Cryptography
elliptic-curves diffie-hellman brute-force-attack
Updated Sun, 18 Sep 2022 00:22:04 GMT

# Understanding the small cofactor attack with Elliptic Curves of non-prime order

I came across 2 older answers (2 different but similar questions on the small cofactor attack) which cover this attack.

Here the attacker replaces the $$bG$$ Bob sends to Alice with $$H$$ where $$H$$ is a point of smaller order.

Here the attacker replaces the $$bG$$ Bob sends to Alice with bG + aH $$bG + H$$ where $$H$$ is a point of smaller order. This is unlike Answer 1 where he replaces it with $$H$$.

Are these 2 attacks the same or are they different attacks?

Understanding the attack in Answer 1:

Also, after replacing $$bG$$, this is what the answer says attacker does next to recover Alice's private key $$a$$

(The attacker is) able to find $$a\bmod 8$$ by inspecting following messages.

By "following messages" does the author mean the messages which Alice & Bob exchange with each other after the DH part of the protocol is finished - i.e in the ideal case without attack, $$abG$$ would be the symmetric key which Alice & Bob use to exchange messages after DH is done. Is this what the author means by "following messages". i.e. the attacker takes the message encrypted by the derived secret key & then bruteforces it. The reason why I think this bruteforce will be simpler than a full force of the original order is because since $$H$$ is a point of small order, $$aH$$ will also be a point of the same small order & hence the attacker would need to try only the smaller number of points of small order to be successful in brute forcing it? Is my understanding correct?

Understanding the attack in Answer 2:

Here the author says

As Bob knows the value $$abG$$ (he does his half of the second phase honestly), he can compute Alice's shared secret with $$h$$ different alternatives, and so recover $$a \bmod h$$.

Here the author doesn't explicitly say he uses the messages encrypted by the derived shared secret to find Alice's private key - but I am going to assume that's what is the attack.

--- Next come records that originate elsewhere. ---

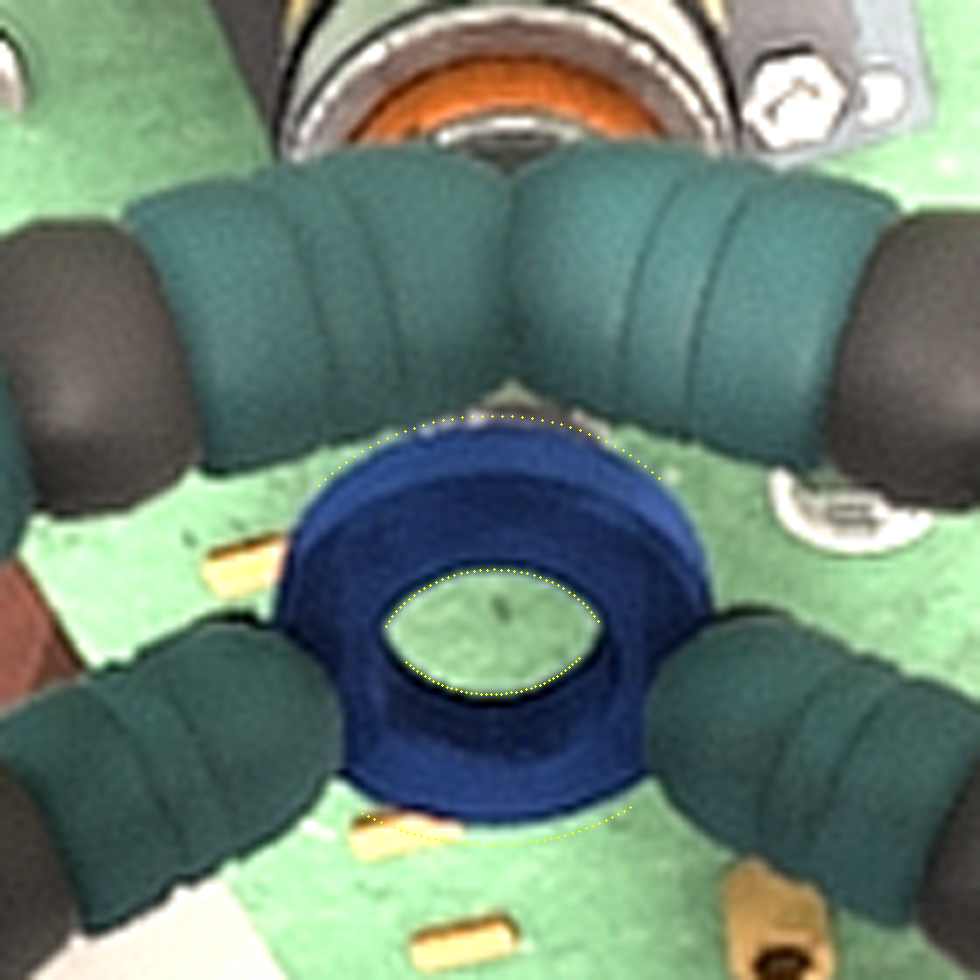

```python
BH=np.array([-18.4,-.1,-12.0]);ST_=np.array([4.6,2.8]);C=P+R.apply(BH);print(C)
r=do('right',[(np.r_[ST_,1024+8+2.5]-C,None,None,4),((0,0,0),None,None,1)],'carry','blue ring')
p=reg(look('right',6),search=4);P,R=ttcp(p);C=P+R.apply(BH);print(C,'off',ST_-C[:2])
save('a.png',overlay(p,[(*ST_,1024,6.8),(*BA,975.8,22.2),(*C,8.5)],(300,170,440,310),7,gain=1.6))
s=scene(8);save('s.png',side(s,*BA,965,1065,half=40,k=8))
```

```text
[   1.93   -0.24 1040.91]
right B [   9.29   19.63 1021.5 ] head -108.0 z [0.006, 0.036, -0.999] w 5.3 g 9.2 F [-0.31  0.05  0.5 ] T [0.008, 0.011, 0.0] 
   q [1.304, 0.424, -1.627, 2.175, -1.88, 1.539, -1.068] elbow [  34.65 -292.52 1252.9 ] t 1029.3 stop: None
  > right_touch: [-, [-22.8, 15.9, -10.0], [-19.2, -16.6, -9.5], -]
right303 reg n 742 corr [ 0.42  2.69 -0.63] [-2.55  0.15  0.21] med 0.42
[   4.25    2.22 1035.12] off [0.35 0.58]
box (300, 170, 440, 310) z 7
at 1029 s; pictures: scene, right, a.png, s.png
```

Since here the secret key generated by Alice would be $$a(bG+H)$$ - It's not clear to me whether this would also be a point of smaller order which could be bruteforced like the 1st one. Could someone explain the attack here?

Am I on the right track re understanding the cofactor attack?

## Solution

Regarding Answer 1: yes, you understood it correctly. In practice the attacker will have to brute-force the key of the messages sent by Alice. But it happens often that this bruteforce of the exchanged messages is omitted and implicitly assumed.

Regarding Answer 2: First of all there is a mistake in the question. You wrote

Bob sends to Alice with $$bG+aH$$

but in fact $$a$$ is unknown to Bob, $$a$$ is the final target of the attack. Bob just sends $$bG+H$$, as correctly written in answer 2.

Now, Bob has computed $$bG$$, has sent $$bG+H$$ and has received $$aG$$ from Alice.

Alice computes the shared secret as $$a(bG+H)=abG+aH$$ and uses a key derived from it to encrypt her messages.

Bob computes $$b(aG)=abG$$, now it bruteforce the messages sent from Alice using keys derived from $$abG+iH$$ for all $$i < h$$ where $$h$$ is the cofactor. The one decrypting correctly will give Bob the value of $$a \pmod h$$.

As you can see the bruteforce effort is the same as in the Answer 1 case.